What is guaranteed is that Gaiman’s rabid following will embrace just about anything he writes. The Sandman series, about a mythic character on a series of quests against varying historical backdrops, is one of the acknowledged classics of the genre.

Gaiman, however, seems to be equally adept at the novel form. His book American Gods won a Hugo Award for best science fiction/fantasy novel in 2001.

Anansi Boys covers the same territory, but with a different approach. Fat Charlie Nancy, who is living an ordinary, humdrum life that takes a detour when he finds out his father, recently deceased, was a god. And no ordinary god but one descended from the anansi, or spider, folk tales that originated in West Africa and spread to the Caribbean and especially Jamaica.

Gaiman, who calls himself a “mythology junkie,” immersed himself in folklore to research the book. The anansi folk tales of West Africa that provide the novel’s background are strikingly similar to the work of Joel Chandler Harris, the author of the “Uncle Remus” stories that featured Brer Rabbit.

“One of the interesting things about West Africa, which I sort of allude to in the book, is you get areas where the spider stories are told and areas where the rabbit stories are told,” he says. “But it’s the same set of stories. The Brer Rabbit stories just happen to be Brer Rabbit and not Brer Spider stories. That was the version that (Harris) heard as a title. But they’re just as likely to be stories about anansi.”

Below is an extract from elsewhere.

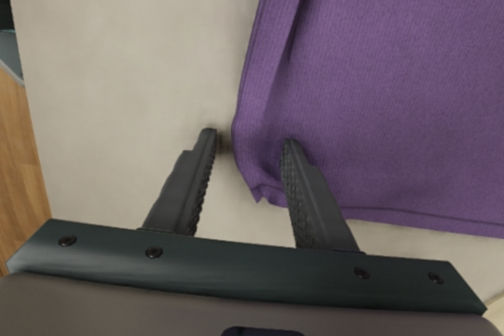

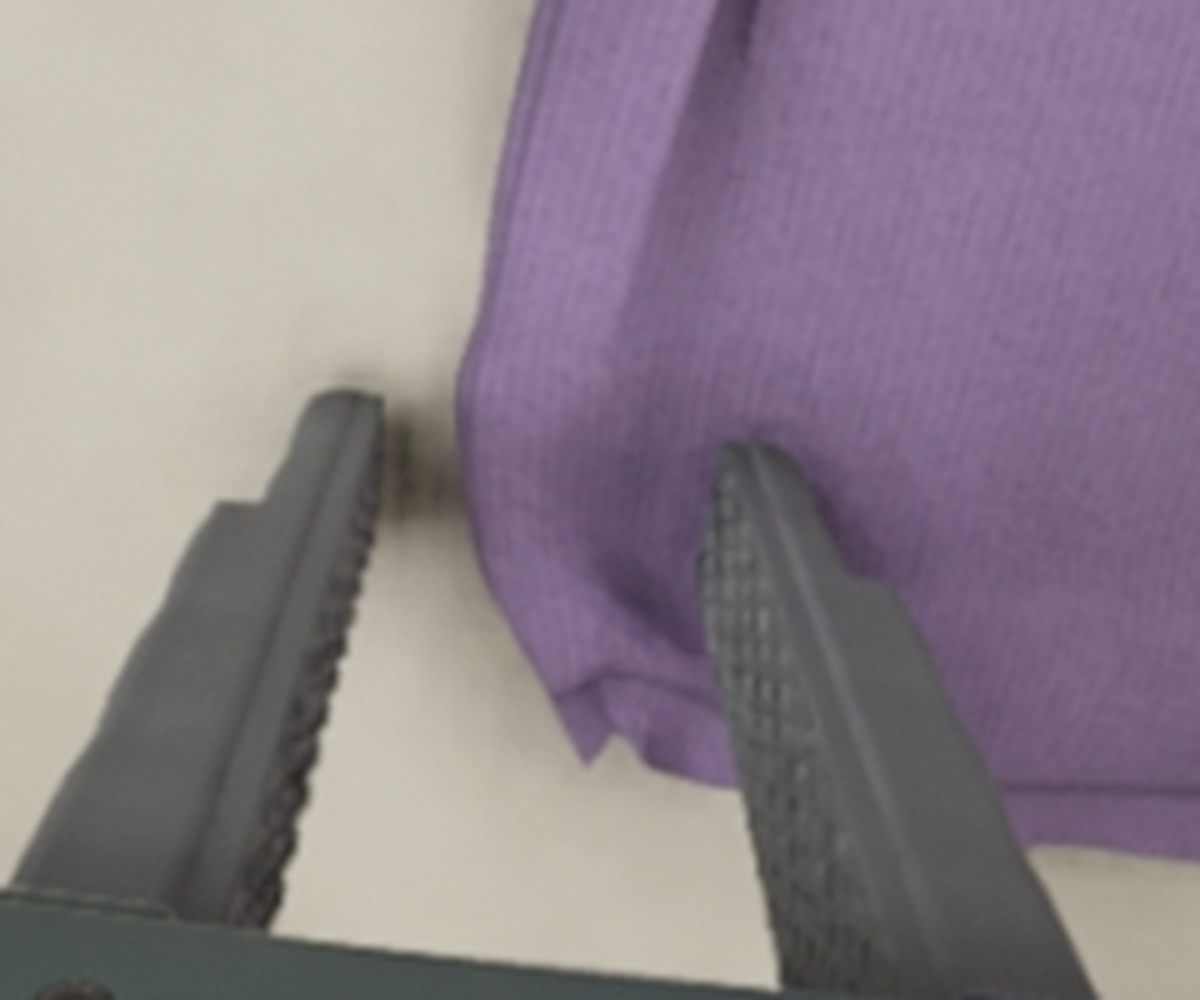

One of the pleasures of Anansi Boys is how Gaiman manages to blend fantasy and modern life. One particularly amusing section concerns a trans-Atlantic airplane trip Fat Charlie takes where a catering snafu results in only breakfast being served.

As it turns out, the situation really happened; only it was far worse in real life.

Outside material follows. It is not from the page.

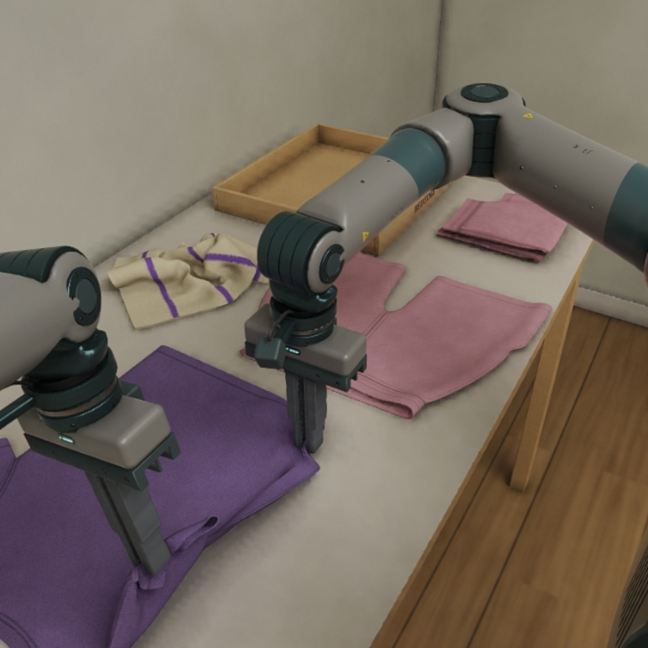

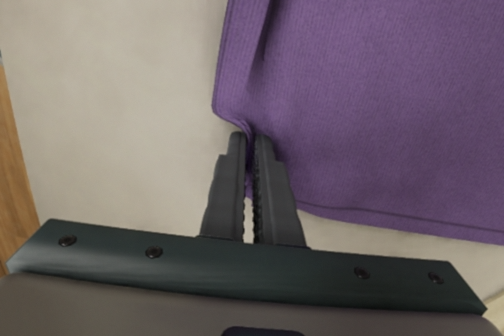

“When I was on that flight, it was delayed 12 hours, and instead of taking off at four o’clock in the afternoon, it took off at four o’clock in the morning,” Gaiman says.”Everybody was hungry, everybody was miserable, and then they discovered that all they had in the way of food was corn flakes, and with no milk and with no spoons, and only unripe bananas. Grown men began to cry in their seats.”

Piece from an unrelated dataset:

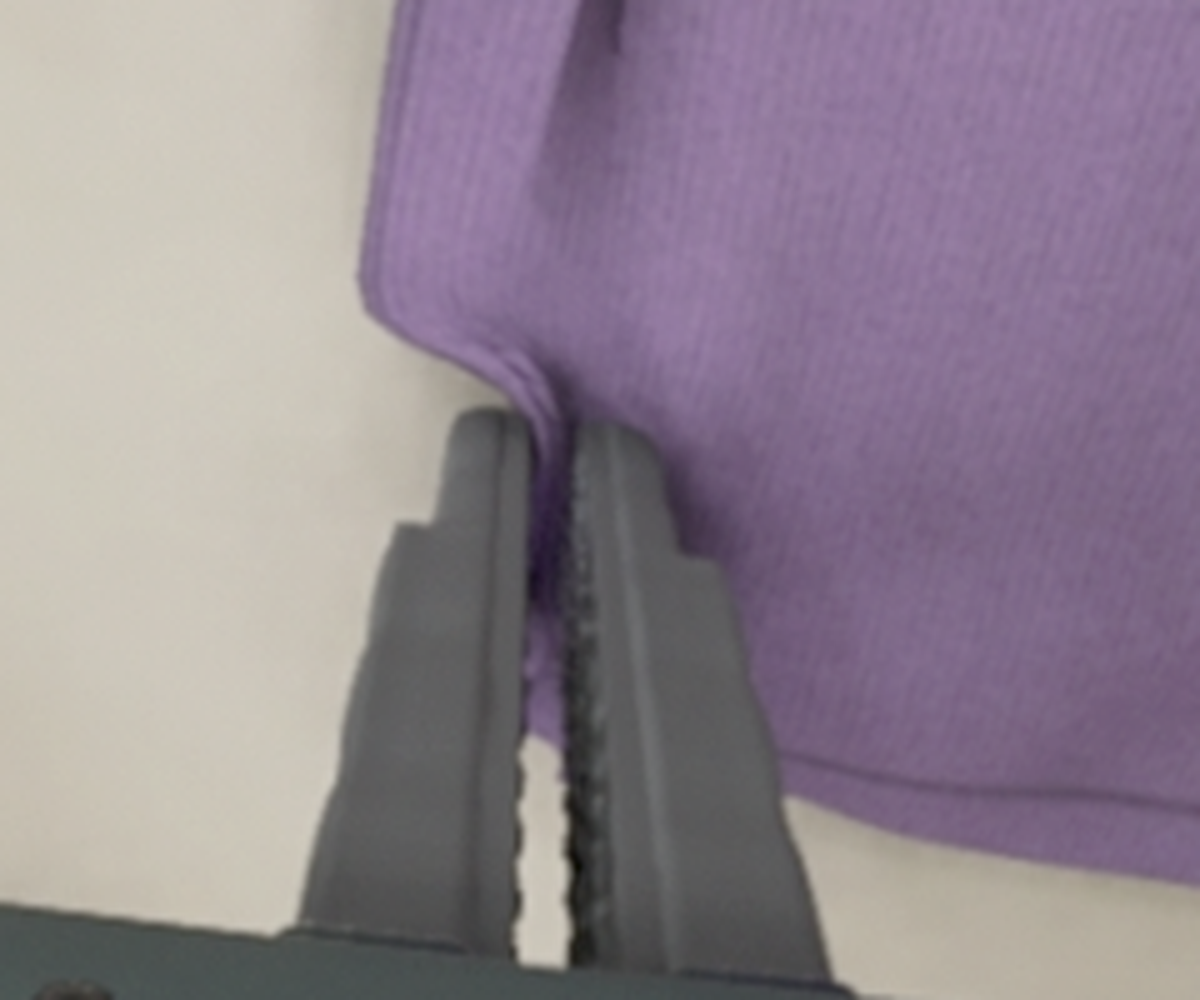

While he has had success in both the graphic novel and novel forms, Gaiman doesn’t have a preference, only saying that he gets enjoyment from both. The joy of Sandman, he says, was that everyone who read that series has the same image in their heads. In Anansi Boys, Fat Charlie probably will spawn as many different mental images as there are readers.

“I love the fact that there are people who will read ‘Anansi Boys’ and, if you read it fast and lazily, you may fail to notice the skin color of the various characters,” he says. “You are not going to know who is black and who is white. … You are certainly given clues enough to figure out everybody, but I don’t do the thing of actually saying he was black or white. … I love the fact there are people who will read the book and never notice that, and I could never do a comic like that.”

Gaiman is frequently asked why he works in the fantasy realm. It’s a question that baffles him, akin to asking why the moon is in the sky. To answer, he cites a G.K. Chesteron quotation about how the point of a vacation is not the destination but returning home.

“All the things you took for granted, you don’t have to take for granted anymore,” Gaiman says. “You are granted the ability to see them from a different angle, and to see them in a new unit of time. I think that is so important. When people say, ‘Why fantasy?’ I say with any luck I can send you home again and have you see it with different eyes.

Capsule Review
The mirthful legend of a West African fable provides the backdrop for Neil Gaiman’s new novel, Anansi Boys.
Gaiman skillfully integrates the spider tales of the trickster god in a modern setting, setting up the question: What would gods be like if they walked the earth? Gaiman’s answer is a madcap, screwball world that is partly absurd, occasionally humane and always entertaining.